- Interactive map of Lipsko Lake
- Location: Livanjsko Polje near Lipa (Livno)
- Coordinates: 43°45′10″N 16°55′02″E﻿ / ﻿43.752800°N 16.917354°E
- Type: Compensation basin for HPP "Orlovac"
- Catchment area: Livanjsko Polje/Bistrica (Livanjsko Polje)/Cetina
- Basin countries: Bosnia and Herzegovina, Croatia
- Surface area: 1 km^{2} (0.39 sq mi)
- Water volume: 1 million cubic metres (810 acre⋅ft)
- Surface elevation: 716 m (2,349 ft)
- Settlements: Livno

= Lipsko Lake =

Lipsko Lake is an artificial lake of Bosnia and Herzegovina. It is located in the municipality of Livno.

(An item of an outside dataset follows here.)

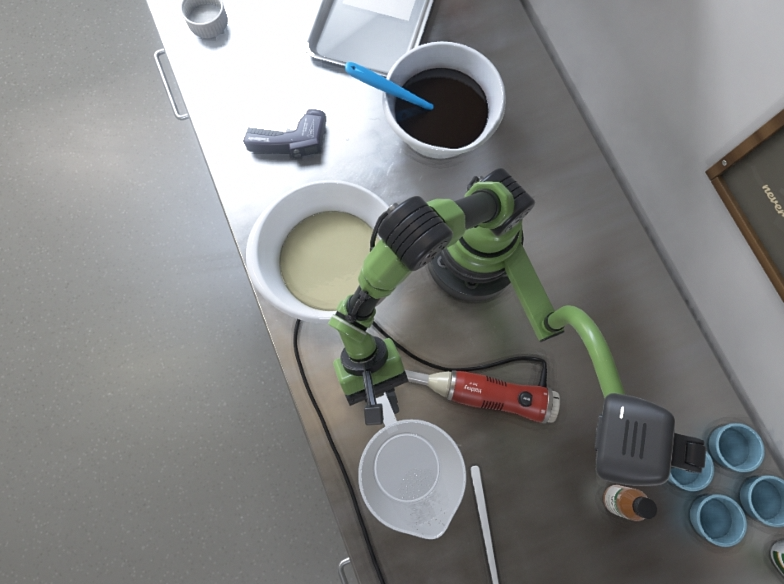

==Hydropower and irrigation system==
At 20,3 kilometers the Bistrica finally reaches Lipsko Lake, near village of Lipa, which is first and smaller of two artificial reservoirs in hydroelectric power plant system Buško Blato - HPP "Orlovac", other being Buško Blato reservoir. In this system Lipsko Lake is a compensation basin and serves for regulation of an outflow of water toward intake facility at penstock station "Lipa" at the foot of Kamešnica mountain, and across the border into Croatia where hydroelectric power plant "HE Orlovac" is situated. Lipsko Lake is connected with much larger reservoir of Buško Blato, whose head can rise above head of Lipsko Lake up to several meters, via the reversible canal of "Lipsko-Buško" where it stores an excess waters from Livanjsko Polje and the Bistrica, especially during flooding season and high precipitation periods. For transfer of these waters over the barrage "Podgradina", at village Podgradina, into Buško Blato reservoir, system uses reversible pumping station "Buško Blato", built at the point where canal reaches barrage.